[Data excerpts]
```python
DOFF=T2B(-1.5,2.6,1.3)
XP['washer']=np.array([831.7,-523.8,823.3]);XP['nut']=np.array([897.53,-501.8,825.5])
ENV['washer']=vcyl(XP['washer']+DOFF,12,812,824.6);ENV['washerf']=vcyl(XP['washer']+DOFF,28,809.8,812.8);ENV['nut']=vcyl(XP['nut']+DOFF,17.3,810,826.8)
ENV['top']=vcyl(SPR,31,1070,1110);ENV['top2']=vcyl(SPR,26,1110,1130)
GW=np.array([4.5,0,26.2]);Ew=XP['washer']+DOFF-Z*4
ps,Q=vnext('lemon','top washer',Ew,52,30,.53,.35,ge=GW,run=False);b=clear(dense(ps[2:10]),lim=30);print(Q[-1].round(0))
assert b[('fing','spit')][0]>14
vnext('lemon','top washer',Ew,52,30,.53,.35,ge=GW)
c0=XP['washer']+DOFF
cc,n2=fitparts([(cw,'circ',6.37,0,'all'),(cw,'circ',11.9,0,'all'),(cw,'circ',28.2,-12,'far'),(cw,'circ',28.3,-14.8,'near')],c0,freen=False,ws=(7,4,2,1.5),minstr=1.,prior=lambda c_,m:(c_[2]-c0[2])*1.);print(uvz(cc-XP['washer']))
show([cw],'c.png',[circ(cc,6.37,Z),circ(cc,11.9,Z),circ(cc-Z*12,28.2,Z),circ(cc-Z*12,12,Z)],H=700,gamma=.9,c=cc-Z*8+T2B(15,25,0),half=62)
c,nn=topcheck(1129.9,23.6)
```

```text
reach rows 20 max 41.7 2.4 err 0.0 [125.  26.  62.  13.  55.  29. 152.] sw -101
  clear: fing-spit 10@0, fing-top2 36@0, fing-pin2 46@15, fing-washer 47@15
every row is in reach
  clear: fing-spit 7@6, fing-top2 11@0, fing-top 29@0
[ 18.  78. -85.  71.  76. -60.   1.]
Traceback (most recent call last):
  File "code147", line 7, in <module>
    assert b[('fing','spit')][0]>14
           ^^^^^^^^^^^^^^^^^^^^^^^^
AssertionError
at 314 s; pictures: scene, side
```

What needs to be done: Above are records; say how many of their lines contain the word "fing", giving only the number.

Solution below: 4